Его пример подействовал заразительным образом и на остальных медведей. Все они вскочили на задние лапы, закружились и завертелись не хуже любых столичных плясунов.
Когда я кончил играть, все подошли ко мне, очевидно, изъявляя пламенное желание познакомиться и подружиться со мною. Будь у них хвосты, они, наверное, замахали бы ими.
Медвежий король простер свое благоволение ко мне до того, что даже обнял меня, причем затрещали все мои ребра. Хлороформ уже улетучился, и потому меня можно было безнаказанно обнимать, обнюхивать и даже облизывать.
После этого он пригласил меня сесть между ним и Бэби на импровизированном троне — канатном свертке.
Но я вовсе не жаждал подобных отличий. В голове у меня была совершенно другая мысль.
Я соображал следующее: на Северном полюсе обитает, наверное, несколько десятков тысяч медведей — не живут же они одним воздухом! Такие же животные, которые годятся им в пищу, очень редко попадают в эту страну. Три месяца в году они, положим, обеспечены, так как китоловы оставляют им все мясо убитых китов, годное в пищу лишь одним медведям; но чем же питаются они в остальные девять месяцев?

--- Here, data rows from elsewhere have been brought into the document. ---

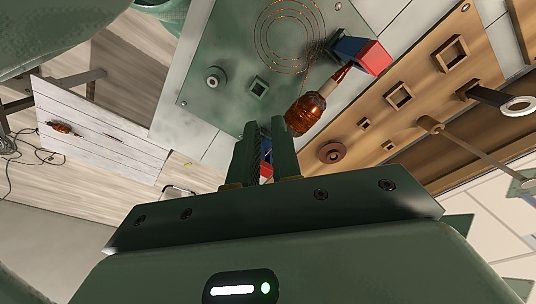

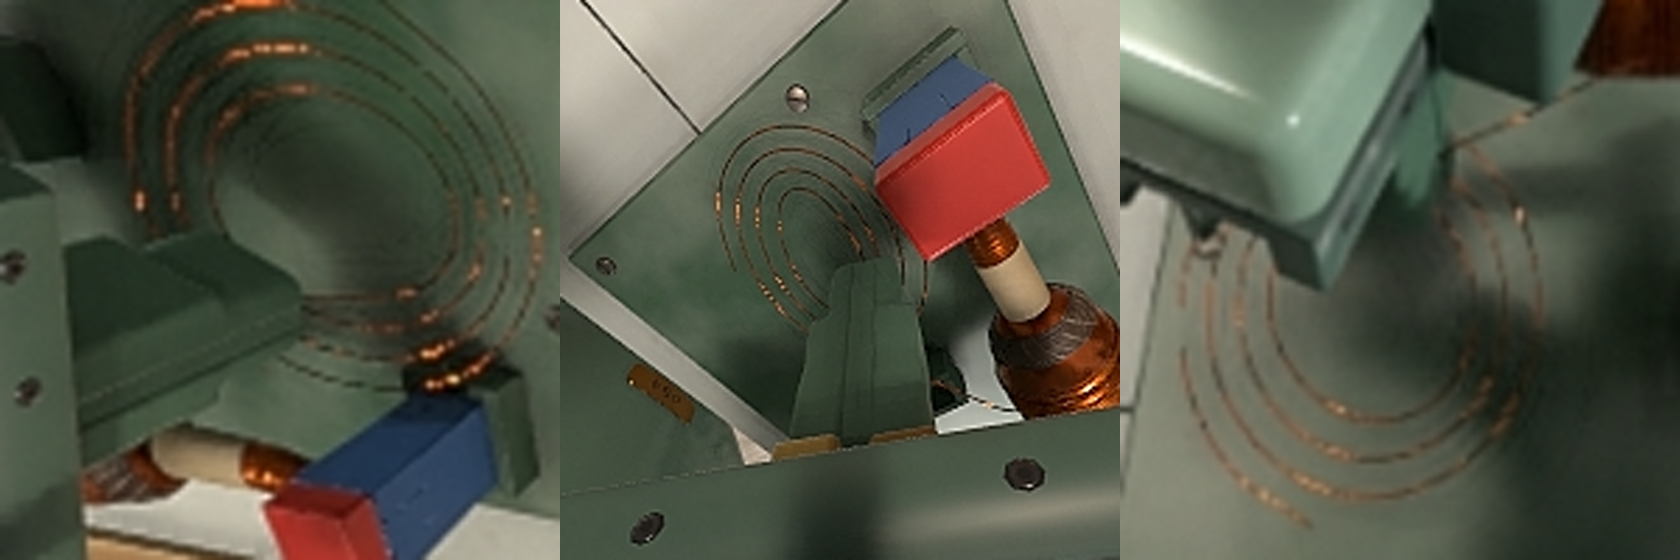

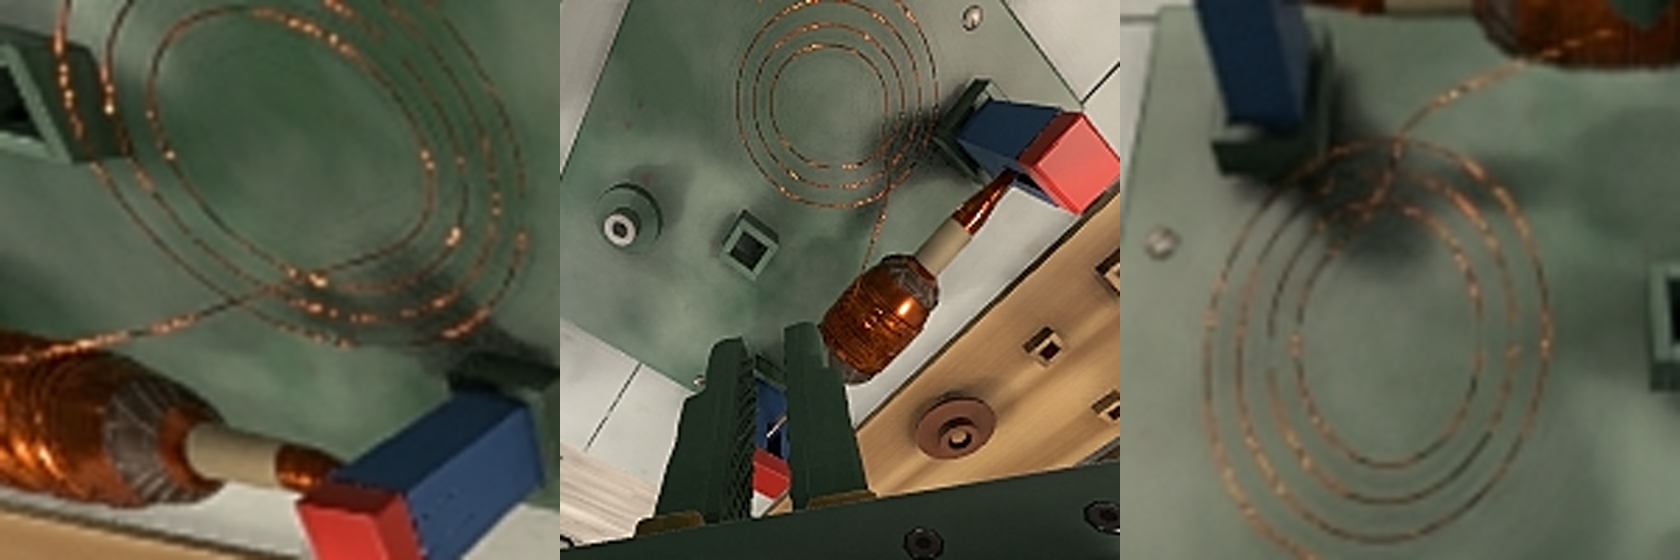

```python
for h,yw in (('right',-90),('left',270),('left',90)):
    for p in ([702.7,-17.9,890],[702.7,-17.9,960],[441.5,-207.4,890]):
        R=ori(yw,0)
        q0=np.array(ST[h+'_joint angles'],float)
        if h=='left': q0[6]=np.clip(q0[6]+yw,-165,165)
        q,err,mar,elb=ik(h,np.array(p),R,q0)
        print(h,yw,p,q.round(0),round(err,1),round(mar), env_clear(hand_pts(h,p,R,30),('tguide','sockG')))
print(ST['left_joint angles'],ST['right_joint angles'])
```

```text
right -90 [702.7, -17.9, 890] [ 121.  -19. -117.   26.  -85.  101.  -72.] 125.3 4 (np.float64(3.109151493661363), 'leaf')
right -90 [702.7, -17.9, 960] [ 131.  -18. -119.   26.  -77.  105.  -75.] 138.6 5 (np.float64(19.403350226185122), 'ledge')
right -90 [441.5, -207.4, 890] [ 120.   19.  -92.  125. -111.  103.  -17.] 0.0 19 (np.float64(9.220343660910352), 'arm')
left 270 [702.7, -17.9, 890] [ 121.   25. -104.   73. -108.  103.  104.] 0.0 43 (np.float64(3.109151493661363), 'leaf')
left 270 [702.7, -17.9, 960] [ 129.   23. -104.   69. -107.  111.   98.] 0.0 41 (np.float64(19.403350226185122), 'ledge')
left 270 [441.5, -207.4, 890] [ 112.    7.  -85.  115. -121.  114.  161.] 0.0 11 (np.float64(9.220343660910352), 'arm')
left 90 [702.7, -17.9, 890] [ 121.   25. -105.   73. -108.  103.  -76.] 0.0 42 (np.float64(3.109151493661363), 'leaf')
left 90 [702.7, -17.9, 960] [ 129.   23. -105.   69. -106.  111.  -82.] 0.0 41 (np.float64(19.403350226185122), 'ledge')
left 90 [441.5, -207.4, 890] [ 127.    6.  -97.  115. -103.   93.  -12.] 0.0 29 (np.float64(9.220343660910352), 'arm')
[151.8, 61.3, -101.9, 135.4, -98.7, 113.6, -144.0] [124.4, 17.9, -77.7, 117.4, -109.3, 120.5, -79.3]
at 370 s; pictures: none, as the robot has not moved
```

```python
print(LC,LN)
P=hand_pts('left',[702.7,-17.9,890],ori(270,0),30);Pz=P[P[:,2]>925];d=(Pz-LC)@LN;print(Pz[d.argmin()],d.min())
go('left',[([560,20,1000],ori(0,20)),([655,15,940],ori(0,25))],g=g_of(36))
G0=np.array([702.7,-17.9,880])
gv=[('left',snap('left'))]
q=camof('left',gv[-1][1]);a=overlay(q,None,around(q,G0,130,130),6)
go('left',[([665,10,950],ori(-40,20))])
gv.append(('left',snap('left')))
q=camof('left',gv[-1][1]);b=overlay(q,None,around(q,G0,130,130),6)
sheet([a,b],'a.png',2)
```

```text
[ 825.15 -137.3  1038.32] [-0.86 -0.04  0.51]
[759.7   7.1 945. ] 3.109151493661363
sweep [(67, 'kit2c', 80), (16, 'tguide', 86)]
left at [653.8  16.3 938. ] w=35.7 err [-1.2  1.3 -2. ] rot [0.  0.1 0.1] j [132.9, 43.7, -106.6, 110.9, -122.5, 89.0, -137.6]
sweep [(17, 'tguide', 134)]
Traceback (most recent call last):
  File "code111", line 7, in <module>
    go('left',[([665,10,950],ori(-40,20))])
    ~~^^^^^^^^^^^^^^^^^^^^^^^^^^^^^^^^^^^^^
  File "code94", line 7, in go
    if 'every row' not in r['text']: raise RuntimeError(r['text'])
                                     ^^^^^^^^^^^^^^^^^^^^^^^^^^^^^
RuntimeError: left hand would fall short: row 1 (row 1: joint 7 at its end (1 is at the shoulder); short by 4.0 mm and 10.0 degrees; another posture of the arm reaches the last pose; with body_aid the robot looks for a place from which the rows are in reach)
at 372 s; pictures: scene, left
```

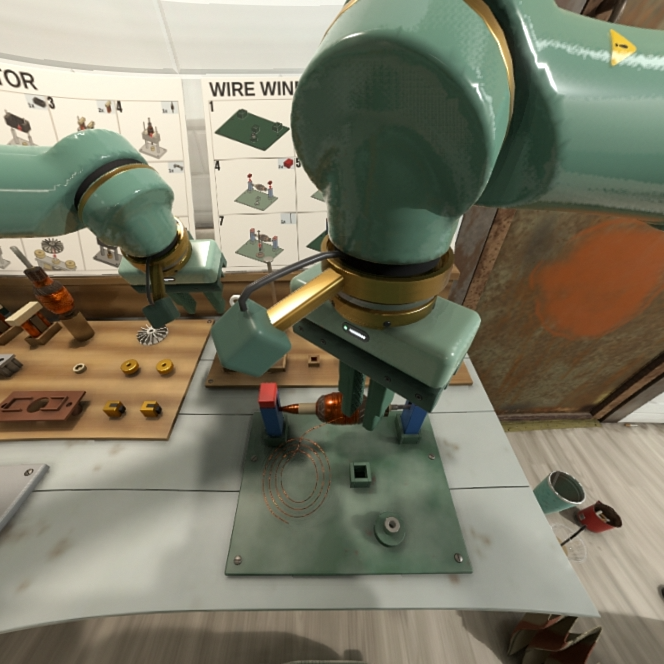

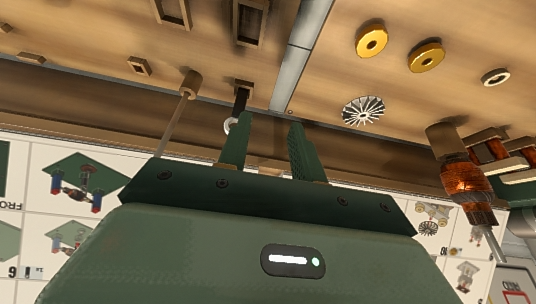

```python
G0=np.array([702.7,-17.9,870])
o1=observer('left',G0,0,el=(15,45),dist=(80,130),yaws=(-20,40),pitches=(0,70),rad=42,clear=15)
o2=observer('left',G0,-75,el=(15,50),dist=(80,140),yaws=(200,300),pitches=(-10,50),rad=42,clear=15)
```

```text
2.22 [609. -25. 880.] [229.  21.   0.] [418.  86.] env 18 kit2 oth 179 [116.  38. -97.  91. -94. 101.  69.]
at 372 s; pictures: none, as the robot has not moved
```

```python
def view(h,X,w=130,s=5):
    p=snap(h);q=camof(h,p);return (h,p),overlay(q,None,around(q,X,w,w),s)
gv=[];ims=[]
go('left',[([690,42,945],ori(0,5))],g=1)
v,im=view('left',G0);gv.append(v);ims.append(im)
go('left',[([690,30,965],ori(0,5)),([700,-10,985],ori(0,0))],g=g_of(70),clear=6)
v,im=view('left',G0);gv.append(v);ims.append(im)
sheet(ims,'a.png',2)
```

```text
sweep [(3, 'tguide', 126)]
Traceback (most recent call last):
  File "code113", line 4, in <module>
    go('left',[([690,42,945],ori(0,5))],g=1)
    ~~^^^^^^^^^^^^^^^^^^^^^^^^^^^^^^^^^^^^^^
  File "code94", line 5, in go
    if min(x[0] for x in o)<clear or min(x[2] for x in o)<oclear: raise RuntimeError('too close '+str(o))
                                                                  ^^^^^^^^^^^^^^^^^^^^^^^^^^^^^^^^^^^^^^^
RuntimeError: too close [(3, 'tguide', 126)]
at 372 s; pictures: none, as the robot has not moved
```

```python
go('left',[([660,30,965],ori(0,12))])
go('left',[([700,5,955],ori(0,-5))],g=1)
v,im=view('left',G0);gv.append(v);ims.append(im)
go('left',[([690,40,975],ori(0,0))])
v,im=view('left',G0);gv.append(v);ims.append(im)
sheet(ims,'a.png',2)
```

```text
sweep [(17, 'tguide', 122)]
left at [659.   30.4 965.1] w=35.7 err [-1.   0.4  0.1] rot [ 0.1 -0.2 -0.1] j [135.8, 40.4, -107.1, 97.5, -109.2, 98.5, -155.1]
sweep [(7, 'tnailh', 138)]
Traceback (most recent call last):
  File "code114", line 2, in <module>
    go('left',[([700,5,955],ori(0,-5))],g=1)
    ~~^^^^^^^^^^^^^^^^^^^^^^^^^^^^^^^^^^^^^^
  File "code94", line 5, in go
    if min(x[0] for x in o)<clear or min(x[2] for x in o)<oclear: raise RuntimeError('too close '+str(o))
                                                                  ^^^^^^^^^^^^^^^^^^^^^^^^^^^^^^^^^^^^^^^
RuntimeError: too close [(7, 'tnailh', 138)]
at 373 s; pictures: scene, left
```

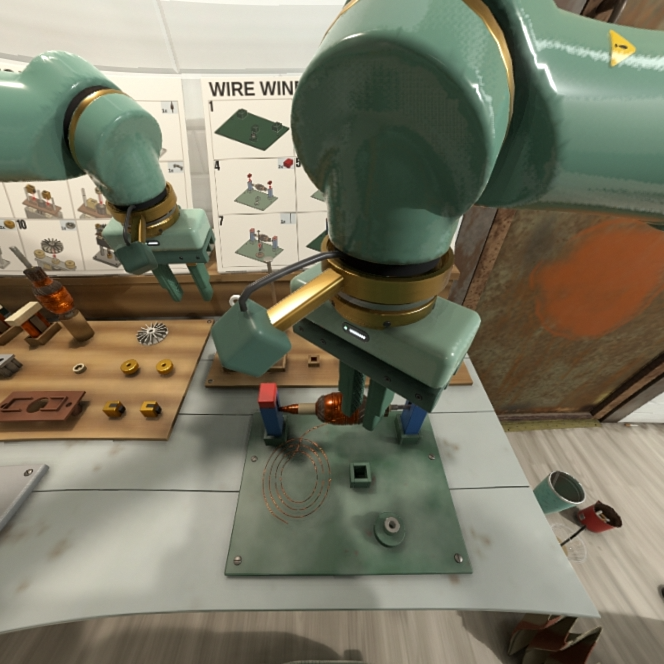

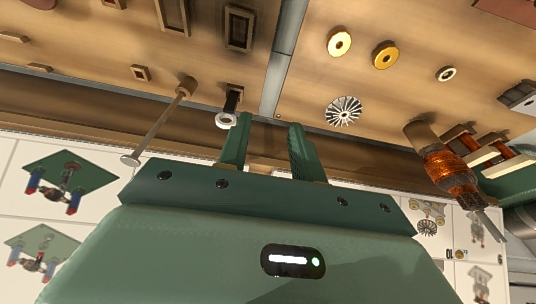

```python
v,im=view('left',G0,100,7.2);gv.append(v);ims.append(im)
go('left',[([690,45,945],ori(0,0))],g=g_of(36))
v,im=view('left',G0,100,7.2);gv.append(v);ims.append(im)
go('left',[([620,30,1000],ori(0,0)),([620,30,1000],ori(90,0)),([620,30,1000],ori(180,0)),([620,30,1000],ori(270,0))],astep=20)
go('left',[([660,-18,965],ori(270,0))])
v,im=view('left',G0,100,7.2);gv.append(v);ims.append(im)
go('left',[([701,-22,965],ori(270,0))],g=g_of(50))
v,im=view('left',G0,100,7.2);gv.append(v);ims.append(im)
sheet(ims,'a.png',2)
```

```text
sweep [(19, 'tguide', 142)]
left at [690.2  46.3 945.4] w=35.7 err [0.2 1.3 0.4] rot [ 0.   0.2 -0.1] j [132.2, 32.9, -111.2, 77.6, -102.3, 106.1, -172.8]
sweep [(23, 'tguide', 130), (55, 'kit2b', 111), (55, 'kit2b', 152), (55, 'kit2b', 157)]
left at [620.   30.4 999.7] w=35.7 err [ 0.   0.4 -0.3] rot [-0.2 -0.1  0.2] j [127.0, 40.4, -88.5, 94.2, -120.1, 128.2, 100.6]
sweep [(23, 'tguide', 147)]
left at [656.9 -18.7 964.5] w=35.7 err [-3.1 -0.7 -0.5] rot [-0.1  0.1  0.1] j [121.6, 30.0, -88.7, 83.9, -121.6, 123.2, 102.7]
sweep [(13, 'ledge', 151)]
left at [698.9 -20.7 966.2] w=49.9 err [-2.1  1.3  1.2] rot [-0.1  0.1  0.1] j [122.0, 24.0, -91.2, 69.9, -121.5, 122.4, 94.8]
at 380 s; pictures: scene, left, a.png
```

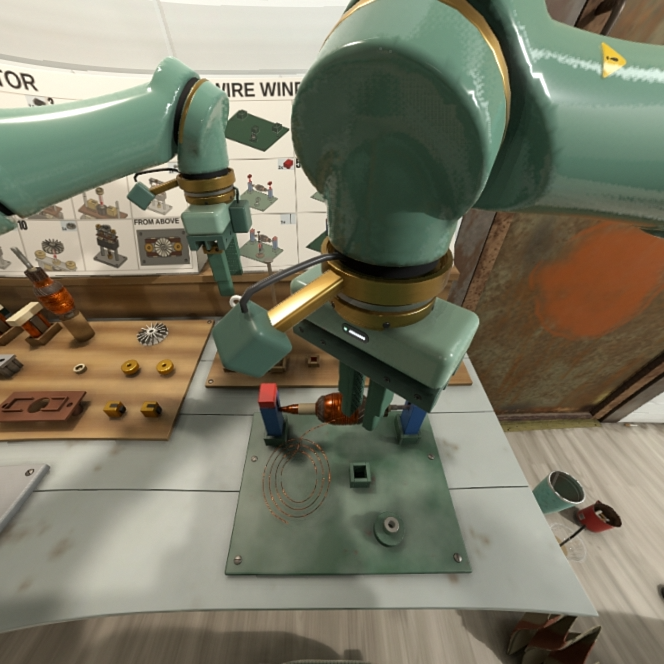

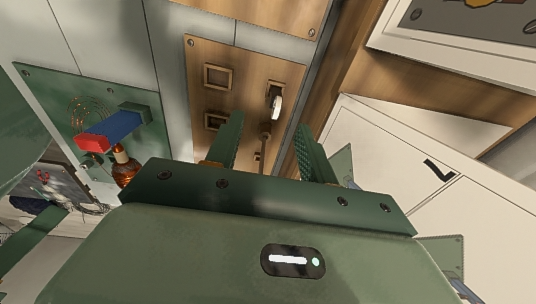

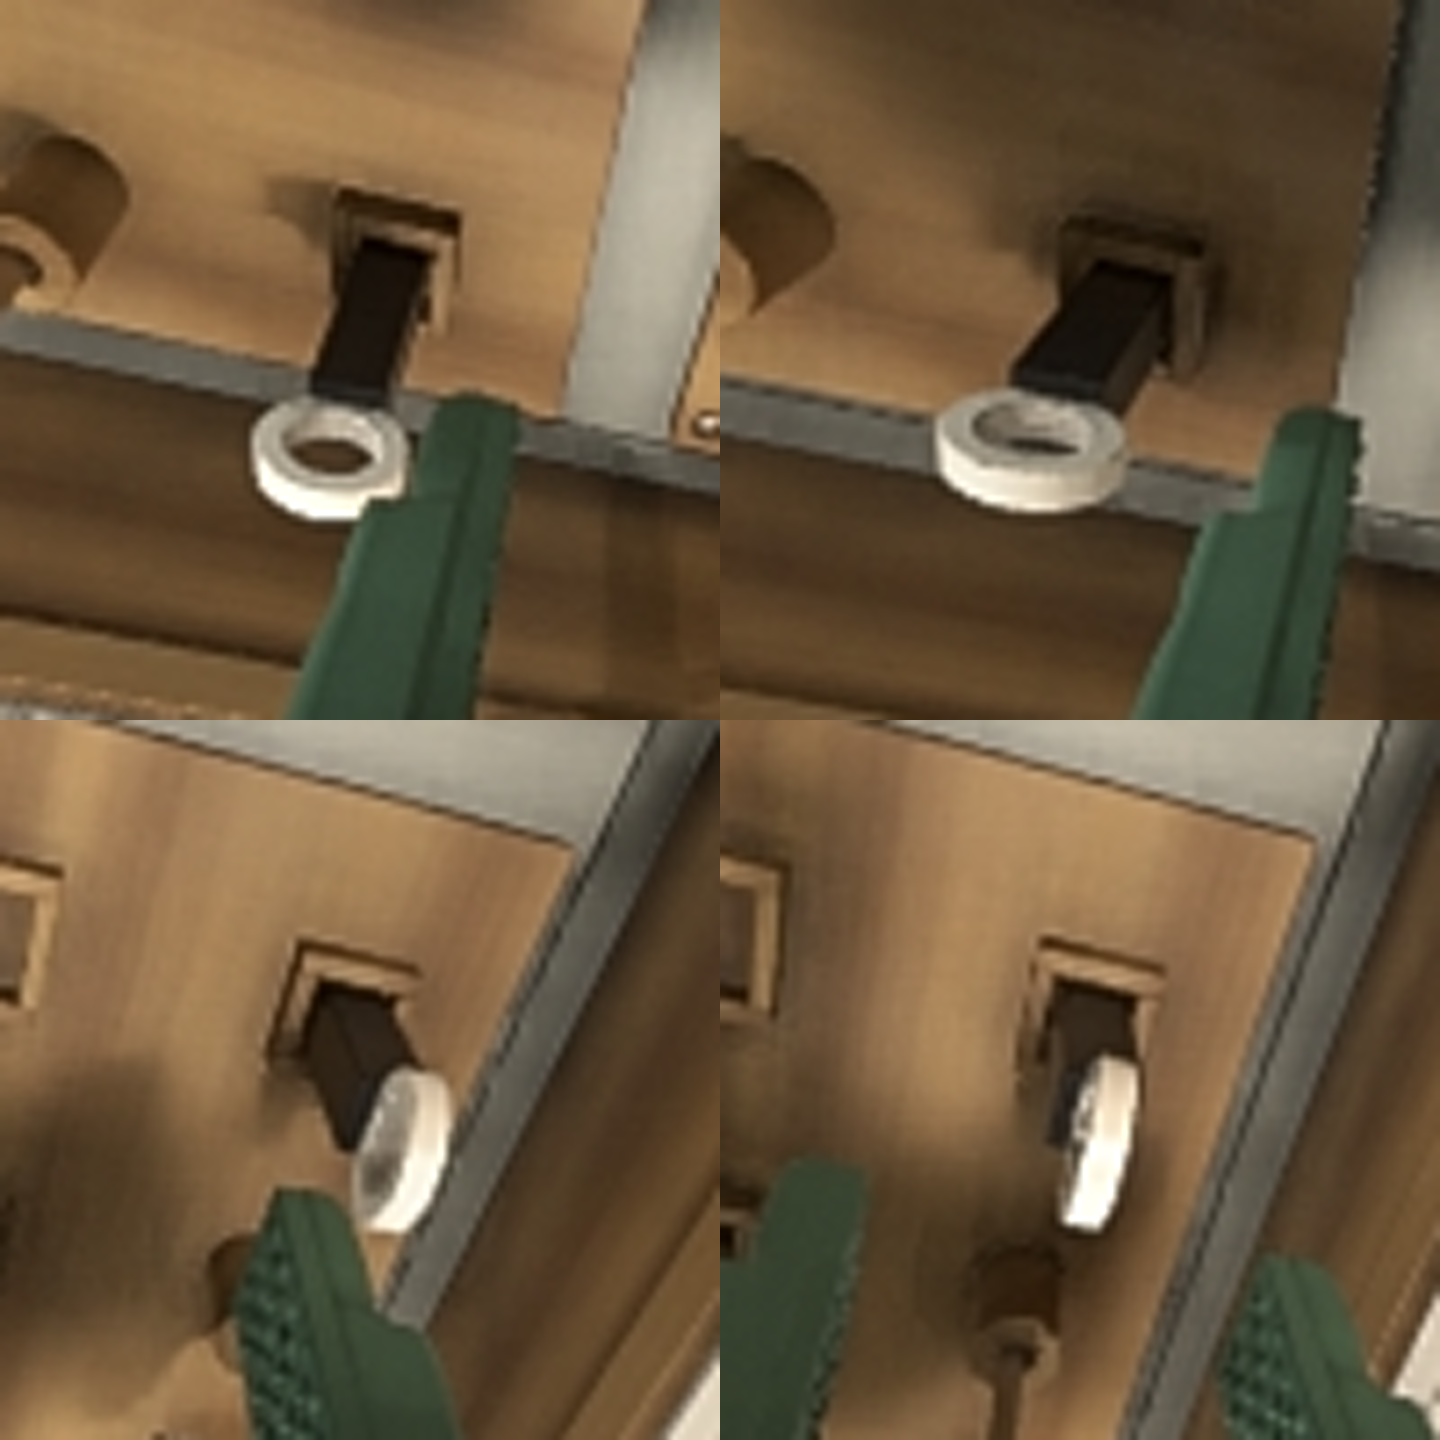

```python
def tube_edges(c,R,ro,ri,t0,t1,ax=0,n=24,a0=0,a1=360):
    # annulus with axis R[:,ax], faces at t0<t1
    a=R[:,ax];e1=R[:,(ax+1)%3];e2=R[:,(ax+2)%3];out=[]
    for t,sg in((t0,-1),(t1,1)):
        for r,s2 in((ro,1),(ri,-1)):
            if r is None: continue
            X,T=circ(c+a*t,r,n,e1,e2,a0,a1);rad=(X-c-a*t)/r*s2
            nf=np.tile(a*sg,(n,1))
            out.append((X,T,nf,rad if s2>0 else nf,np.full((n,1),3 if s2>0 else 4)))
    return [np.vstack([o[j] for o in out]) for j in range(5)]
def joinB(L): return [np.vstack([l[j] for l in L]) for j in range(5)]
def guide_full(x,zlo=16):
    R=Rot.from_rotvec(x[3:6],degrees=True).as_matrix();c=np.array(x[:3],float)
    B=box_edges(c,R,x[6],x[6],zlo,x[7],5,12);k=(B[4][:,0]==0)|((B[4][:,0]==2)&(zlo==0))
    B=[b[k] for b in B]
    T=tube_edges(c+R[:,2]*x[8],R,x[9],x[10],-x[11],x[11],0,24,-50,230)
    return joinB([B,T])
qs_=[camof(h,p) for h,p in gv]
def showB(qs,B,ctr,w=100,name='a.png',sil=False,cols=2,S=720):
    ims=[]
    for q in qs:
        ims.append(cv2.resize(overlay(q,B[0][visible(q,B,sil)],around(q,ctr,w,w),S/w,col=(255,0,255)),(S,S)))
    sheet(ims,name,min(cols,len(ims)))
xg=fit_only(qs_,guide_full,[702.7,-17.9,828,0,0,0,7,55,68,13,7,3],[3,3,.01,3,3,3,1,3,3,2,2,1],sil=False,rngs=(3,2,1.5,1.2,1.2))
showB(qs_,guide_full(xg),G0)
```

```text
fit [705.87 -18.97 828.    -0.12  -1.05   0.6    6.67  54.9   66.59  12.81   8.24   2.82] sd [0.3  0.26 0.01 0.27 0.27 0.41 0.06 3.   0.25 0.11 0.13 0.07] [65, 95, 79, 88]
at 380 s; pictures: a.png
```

Природа, одинаково заботящаяся о всех своих детях, наверное, устроила для них где-нибудь неистощимый запас. Быть может, есть громадная ледяная пещера, в которой допотопные животные целиком сохранились до сего времени между ледяными пластами.
Красноречивым подтверждением моего мнения служит огромный скелет мамонта, хранящийся в Петербургском естественно-историческом музее. Этот мамонт также был открыт белыми медведями в одной из сибирских ледяных пещер. В то время он еще весь был покрыт мясом. Медведи успели съесть его только наполовину, когда люди увидали это чудовище. Говорили, что мясо этого гиганта было совершенно снежно, как у только что убитого животного.
«Постараюсь, — думал я, — так приручить всех этих медведей, чтобы они привели меня в пещеру, где хранятся их запасы». До сих пор целым поколениям медведей приходилось добывать себе эти запасы из-подо льда лишь с большим трудом. Я же, имея в своем распоряжении топоры, ломы и несколько бочек пороха, несравненно легче буду доставать провизию и для них и для самого себя; запаса, наверное, хватит нам до скончания века, да и другим еще останется.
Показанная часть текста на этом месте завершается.